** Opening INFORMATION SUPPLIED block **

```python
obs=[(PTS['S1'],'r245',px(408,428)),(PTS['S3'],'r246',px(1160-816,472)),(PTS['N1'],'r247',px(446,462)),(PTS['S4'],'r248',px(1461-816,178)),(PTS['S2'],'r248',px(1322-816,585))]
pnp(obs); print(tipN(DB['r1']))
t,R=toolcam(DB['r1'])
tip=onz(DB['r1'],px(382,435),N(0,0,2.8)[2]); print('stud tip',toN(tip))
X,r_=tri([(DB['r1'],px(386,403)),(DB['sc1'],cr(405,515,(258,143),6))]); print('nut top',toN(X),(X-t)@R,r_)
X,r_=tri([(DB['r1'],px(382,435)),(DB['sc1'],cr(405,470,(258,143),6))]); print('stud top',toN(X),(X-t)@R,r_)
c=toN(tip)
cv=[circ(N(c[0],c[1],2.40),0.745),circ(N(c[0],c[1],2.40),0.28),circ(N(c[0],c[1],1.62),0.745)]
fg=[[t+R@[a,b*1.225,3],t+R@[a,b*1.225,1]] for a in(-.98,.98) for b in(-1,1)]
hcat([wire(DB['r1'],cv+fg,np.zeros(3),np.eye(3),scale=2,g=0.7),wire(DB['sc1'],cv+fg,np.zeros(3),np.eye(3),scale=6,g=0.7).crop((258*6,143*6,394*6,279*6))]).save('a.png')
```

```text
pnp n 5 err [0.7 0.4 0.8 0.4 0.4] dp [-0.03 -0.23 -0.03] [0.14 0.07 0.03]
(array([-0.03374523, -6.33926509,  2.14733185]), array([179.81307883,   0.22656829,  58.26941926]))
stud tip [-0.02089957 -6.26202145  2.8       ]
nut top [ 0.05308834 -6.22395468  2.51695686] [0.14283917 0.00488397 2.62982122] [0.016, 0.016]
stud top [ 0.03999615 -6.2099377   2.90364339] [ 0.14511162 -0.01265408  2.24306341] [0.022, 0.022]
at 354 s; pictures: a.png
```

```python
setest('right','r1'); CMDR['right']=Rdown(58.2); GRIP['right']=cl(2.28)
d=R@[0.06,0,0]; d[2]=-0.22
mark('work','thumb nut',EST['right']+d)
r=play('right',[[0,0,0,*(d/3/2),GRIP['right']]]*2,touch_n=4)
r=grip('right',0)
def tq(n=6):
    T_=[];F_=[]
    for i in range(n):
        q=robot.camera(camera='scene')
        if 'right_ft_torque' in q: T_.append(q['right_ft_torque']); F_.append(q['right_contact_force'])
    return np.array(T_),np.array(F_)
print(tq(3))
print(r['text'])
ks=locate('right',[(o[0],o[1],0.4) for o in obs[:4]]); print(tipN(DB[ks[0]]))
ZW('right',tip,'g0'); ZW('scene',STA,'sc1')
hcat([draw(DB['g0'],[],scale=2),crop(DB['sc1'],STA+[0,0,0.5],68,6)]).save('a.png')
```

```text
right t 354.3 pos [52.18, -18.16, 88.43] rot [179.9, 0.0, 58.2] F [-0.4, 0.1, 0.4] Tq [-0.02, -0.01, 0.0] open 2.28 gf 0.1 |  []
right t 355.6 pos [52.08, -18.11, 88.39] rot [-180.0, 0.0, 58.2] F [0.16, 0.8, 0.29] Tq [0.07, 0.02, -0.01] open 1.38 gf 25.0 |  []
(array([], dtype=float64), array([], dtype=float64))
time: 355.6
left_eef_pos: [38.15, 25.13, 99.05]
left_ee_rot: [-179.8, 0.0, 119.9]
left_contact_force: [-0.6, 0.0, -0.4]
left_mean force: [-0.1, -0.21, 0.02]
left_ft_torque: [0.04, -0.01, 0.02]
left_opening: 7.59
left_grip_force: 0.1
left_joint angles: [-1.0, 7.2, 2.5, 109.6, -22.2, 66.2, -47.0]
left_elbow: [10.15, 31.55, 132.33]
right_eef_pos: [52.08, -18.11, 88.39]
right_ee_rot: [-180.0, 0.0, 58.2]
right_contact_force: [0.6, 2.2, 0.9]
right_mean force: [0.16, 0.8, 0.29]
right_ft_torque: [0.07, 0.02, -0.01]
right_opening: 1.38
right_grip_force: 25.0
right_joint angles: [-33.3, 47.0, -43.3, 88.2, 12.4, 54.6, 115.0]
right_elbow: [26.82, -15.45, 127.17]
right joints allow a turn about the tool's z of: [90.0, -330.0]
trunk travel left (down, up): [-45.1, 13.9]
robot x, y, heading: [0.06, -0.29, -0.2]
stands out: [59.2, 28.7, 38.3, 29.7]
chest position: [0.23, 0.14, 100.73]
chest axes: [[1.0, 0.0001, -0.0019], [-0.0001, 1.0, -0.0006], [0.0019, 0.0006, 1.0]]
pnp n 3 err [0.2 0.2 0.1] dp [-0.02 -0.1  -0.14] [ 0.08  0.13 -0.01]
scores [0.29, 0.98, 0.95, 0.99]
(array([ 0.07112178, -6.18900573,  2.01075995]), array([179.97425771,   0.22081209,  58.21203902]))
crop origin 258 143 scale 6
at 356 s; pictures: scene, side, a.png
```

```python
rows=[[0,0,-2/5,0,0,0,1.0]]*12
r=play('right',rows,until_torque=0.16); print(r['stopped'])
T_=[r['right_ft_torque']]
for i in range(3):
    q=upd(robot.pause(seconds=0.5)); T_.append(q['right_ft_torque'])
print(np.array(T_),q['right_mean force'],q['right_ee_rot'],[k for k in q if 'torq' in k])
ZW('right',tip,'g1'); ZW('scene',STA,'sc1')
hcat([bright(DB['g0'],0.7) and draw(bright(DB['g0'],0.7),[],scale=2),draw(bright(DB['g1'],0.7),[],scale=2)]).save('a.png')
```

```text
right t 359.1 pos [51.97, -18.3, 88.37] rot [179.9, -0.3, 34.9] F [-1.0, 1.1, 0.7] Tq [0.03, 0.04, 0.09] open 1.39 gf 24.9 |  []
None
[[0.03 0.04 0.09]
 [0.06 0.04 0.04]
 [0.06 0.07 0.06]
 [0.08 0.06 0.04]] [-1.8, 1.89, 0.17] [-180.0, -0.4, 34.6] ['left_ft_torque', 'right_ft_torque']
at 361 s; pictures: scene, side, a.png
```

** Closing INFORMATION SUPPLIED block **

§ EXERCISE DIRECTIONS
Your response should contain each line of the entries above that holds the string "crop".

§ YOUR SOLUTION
hcat([wire(DB['r1'],cv+fg,np.zeros(3),np.eye(3),scale=2,g=0.7),wire(DB['sc1'],cv+fg,np.zeros(3),np.eye(3),scale=6,g=0.7).crop((258*6,143*6,394*6,279*6))]).save('a.png')
hcat([draw(DB['g0'],[],scale=2),crop(DB['sc1'],STA+[0,0,0.5],68,6)]).save('a.png')
crop origin 258 143 scale 6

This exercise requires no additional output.